Per consultare i risultati completi del sondaggio, clicca qui.
Metodologia
Commvault ha cercato di comprendere in che modo la proliferazione dei dati e la frammentazione degli strumenti di protezione dei dati stiano minacciando la resilienza informatica complessiva delle organizzazioni. Per facilitare questa ricerca, Commvault ha incaricato The Futurum Group di condurre uno studio indipendente volto a trovare risposte a queste importanti questioni.
The Futurum Group ha intervistato 205 professionisti delle operazioni IT e della sicurezza a livello di C-Suite, vicepresidente e direttore. I questionari sono stati raccolti nel settembre 2023. Nello specifico, l’84% degli intervistati ricopriva ruoli di livello C-Suite, il 18% ruoli legati alla sicurezza e il 14% ruoli a livello di vicepresidente o direttore IT. Ci siamo concentrati sui dirigenti di alto livello per ottenere il punto di vista dei vertici aziendali, data la visibilità e l’importanza cruciale della resilienza informatica. Ben oltre la metà (57%) degli intervistati proveniva da organizzazioni con 1.000-5.000 dipendenti.
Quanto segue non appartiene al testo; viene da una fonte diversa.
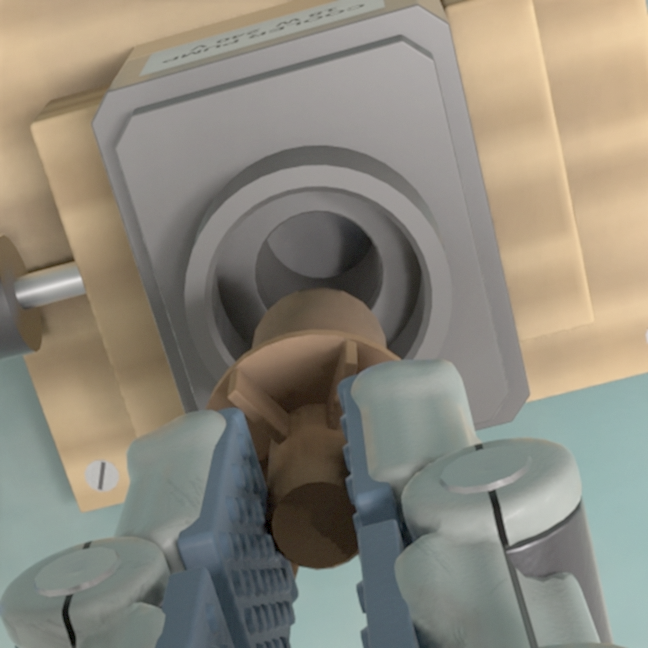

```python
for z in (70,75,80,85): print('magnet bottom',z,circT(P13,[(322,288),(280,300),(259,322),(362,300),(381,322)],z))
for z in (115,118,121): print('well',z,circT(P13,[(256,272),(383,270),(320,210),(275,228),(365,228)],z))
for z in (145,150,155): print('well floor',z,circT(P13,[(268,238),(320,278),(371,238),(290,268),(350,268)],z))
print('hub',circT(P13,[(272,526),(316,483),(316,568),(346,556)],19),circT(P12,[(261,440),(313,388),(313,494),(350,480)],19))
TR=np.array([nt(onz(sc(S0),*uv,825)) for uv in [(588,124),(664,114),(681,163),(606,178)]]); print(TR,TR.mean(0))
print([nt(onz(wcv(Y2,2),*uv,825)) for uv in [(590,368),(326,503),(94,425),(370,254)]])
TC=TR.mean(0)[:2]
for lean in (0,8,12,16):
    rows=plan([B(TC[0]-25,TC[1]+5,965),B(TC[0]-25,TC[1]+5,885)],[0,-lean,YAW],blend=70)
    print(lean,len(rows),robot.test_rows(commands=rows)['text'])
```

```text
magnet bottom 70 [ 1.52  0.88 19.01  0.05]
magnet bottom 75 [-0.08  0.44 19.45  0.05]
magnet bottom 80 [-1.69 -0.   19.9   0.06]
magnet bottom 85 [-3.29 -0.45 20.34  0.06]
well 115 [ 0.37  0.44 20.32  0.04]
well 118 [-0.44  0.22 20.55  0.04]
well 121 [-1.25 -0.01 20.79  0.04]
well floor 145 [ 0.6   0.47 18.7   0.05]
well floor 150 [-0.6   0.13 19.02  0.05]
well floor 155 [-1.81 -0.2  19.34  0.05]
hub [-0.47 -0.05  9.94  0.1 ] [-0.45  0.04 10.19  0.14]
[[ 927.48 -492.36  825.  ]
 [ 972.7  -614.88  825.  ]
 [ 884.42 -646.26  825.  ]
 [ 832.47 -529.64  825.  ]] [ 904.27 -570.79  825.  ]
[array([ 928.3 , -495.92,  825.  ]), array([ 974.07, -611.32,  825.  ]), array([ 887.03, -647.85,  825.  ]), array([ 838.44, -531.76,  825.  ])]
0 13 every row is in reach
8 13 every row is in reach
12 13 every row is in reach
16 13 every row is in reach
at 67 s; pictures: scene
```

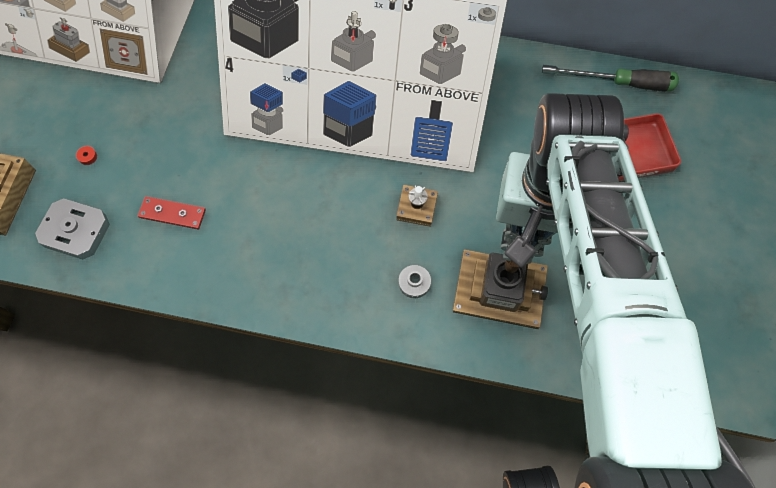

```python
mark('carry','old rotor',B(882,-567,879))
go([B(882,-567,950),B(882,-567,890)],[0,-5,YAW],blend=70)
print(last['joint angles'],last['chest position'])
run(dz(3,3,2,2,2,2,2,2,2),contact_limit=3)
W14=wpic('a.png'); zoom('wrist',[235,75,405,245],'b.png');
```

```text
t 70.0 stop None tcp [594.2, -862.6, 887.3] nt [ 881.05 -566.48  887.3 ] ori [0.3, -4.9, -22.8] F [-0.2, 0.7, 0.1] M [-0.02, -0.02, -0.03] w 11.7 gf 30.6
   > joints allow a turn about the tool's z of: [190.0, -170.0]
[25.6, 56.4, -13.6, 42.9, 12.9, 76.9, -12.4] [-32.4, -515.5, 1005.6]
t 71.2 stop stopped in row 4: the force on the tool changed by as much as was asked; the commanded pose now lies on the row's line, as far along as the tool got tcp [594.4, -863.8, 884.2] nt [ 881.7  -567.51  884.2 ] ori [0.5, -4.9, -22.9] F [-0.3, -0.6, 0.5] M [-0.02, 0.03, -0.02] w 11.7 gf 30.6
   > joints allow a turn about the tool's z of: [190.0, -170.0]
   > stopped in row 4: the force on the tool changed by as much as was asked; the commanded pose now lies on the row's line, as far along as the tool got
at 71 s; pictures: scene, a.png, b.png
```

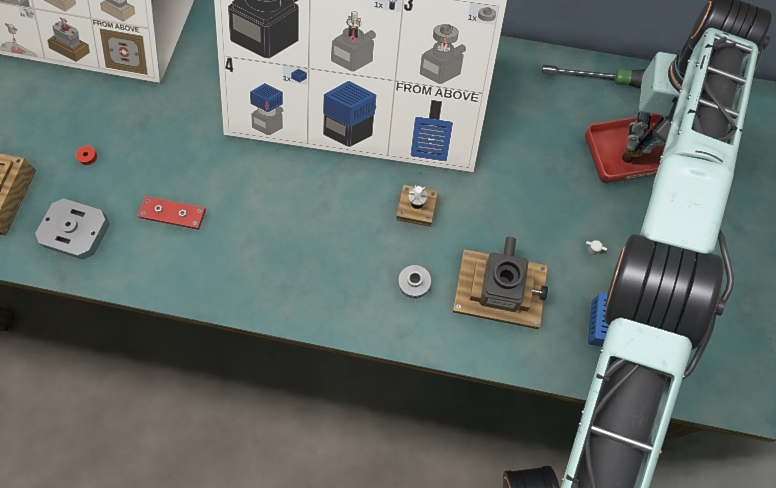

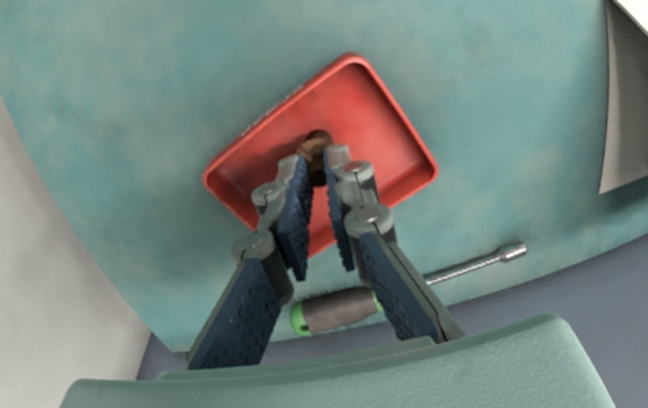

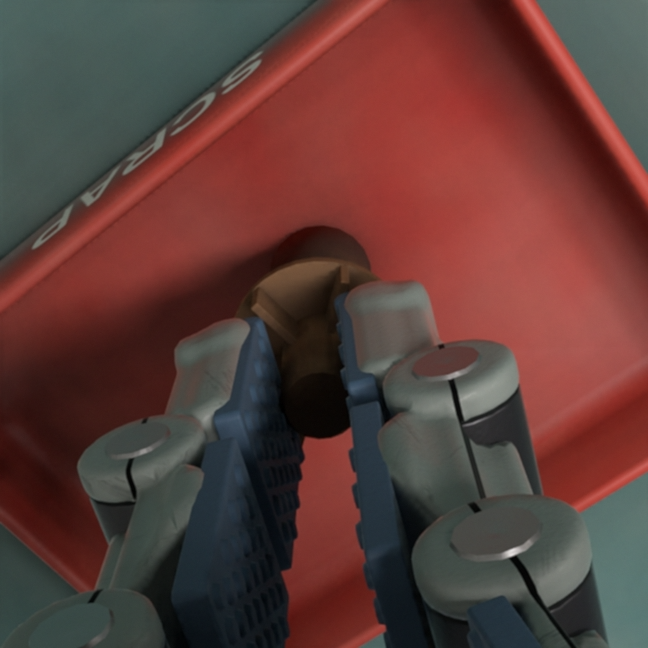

Le principali aree geografiche (Americhe, EMEA e APAC) erano rappresentate in modo abbastanza equilibrato.
Informazioni su Commvault
Commvault (NASDAQ: CVLT) è il punto di riferimento nel campo della resilienza informatica e aiuta oltre 100.000 organizzazioni a individuare gli attacchi informatici, ad agire e a riprendersi rapidamente da essi, garantendo la sicurezza dei dati e la resilienza delle aziende per consentire loro di andare avanti. Oggi, Commvault offre l’unica piattaforma di resilienza informatica che combina la migliore sicurezza dei dati e un ripristino rapido su scala aziendale per qualsiasi carico di lavoro, ovunque, grazie a un’automazione avanzata basata sull’intelligenza artificiale, al TCO più basso.